Sebbene i valori di IC50 rilevati per il ketoconazolo nel modello RPTEC/TERT1 fossero superiori a quelli osservati in letteratura, il rapporto [I1]/IC50, convalidato come predittore di potenziali DDI clinicamente rilevanti per i farmaci somministrati per via orale, ha mostrato valori elevati che erano al di sopra della soglia di 0,1 definita dalla FDA. Questo risultato è in accordo con uno studio clinico che ha mostrato un duplice aumento dell'esposizione ad apixaban con la co-somministrazione di ketoconazolo [44]. Presi insieme, tutti questi risultati dimostrano che il modello RPTEC/TERT1 è uno strumento promettente per valutare il potenziale inibitorio della P-gp.
CISTANCHE MIGLIORA IL DOLORE RENALE/RENALE
Conclusione
Il nostro studio ha dimostrato che l'applicazione del modello RPTEC/TERT1 è conveniente per valutare i potenziali inibitori della P-gp di varie classi di farmaci.

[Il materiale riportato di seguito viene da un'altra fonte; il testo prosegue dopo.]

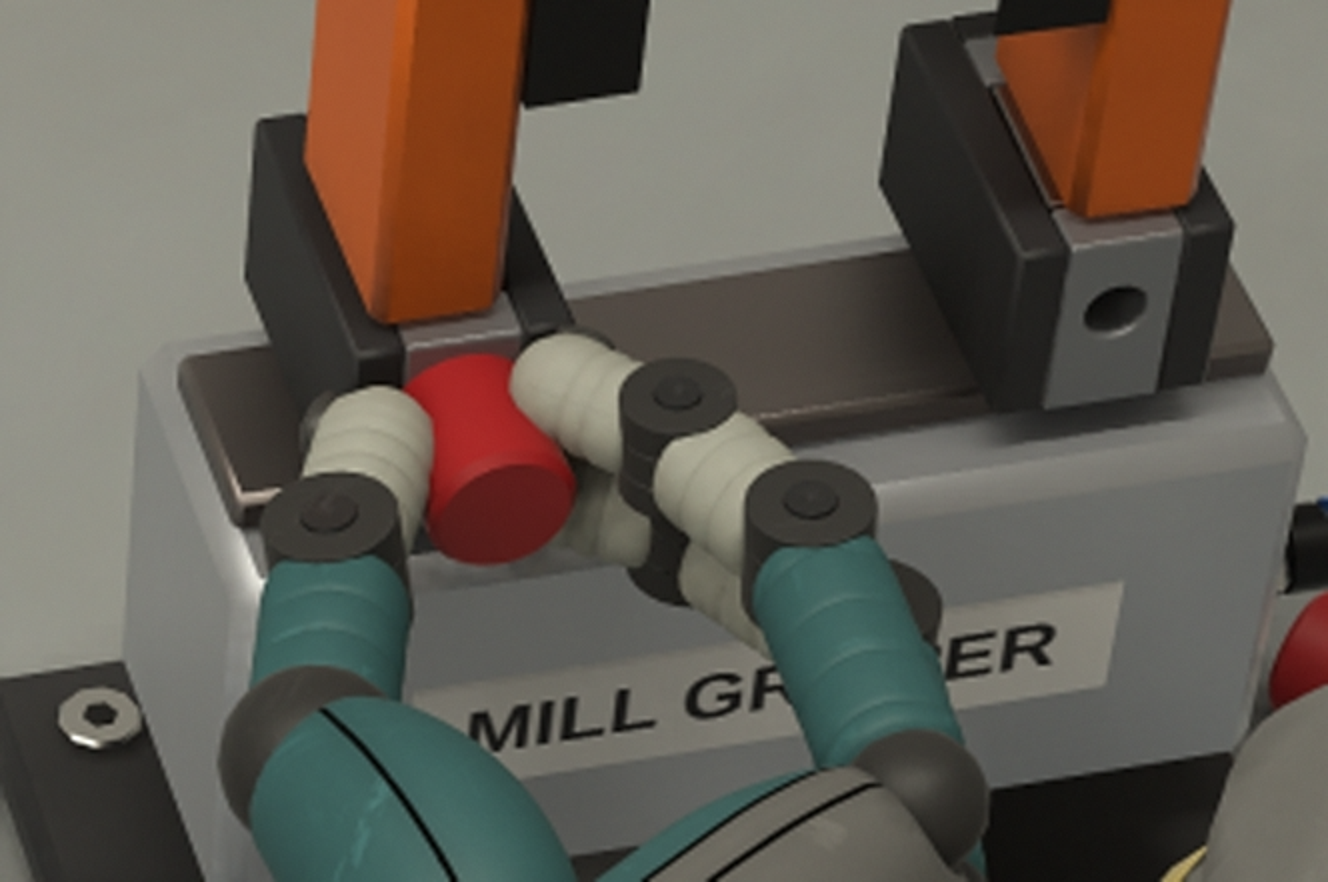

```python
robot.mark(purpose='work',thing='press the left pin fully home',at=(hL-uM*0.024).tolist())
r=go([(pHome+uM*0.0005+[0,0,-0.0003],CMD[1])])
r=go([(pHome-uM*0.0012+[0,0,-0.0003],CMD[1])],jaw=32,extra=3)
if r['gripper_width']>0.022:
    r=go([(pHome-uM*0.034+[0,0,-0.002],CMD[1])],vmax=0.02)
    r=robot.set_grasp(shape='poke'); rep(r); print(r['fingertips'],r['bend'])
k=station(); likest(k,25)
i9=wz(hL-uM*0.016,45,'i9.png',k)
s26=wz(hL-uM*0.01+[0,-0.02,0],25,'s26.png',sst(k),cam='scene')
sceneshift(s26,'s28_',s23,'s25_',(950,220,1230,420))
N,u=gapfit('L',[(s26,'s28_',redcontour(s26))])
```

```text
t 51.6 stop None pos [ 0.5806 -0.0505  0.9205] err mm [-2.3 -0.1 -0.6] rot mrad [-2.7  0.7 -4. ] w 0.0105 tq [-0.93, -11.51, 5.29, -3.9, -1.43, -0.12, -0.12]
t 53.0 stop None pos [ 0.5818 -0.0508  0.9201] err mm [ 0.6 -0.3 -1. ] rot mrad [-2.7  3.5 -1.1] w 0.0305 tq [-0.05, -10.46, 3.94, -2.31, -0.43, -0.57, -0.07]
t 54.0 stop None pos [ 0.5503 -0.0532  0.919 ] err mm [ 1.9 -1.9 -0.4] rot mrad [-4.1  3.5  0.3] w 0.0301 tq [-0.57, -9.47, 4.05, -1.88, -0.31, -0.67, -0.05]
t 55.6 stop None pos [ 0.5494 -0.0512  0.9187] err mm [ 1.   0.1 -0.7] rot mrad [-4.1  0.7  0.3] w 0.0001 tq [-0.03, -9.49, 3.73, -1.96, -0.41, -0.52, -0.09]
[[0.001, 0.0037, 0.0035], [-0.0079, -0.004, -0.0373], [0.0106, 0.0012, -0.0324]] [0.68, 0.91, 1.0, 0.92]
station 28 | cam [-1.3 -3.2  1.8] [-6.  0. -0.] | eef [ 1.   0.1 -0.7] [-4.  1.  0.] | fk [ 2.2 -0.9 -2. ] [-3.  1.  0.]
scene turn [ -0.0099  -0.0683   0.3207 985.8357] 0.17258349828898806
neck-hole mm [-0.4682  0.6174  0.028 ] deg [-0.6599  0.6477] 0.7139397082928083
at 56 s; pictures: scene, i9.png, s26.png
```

I saggi di accumulo di rodamina 123 hanno consentito di eseguire uno screening iniziale del farmaco. Tuttavia, i potenziali inibitori della P-gp dei farmaci che non interagiscono con il sito R della P-gp devono essere studiati anche utilizzando substrati aggiuntivi per confermare le previsioni. I valori di IC50 determinati dall'accumulo intracellulare di apixaban e rivaroxaban sono in accordo con i profili di inibizione osservati con rodamina 123. Inoltre, l'uso di ketoconazolo e warfarin rispettivamente come forte inibitore e non inibitore della P-gp, ha confermato la affidabilità del modello RPTEC/TER1 quando viene utilizzato per ottenere dati in vitro sui potenziali inibitori dei farmaci verso la P-gp. Infine, un confronto dei risultati ottenuti utilizzando il modello RPTEC/TERT1 con quelli ottenuti utilizzando cellule Caco-2 ha evidenziato l'importanza di condurre studi in vitro in diversi modelli cellulari per confermare il profilo inibitorio per un determinato farmaco.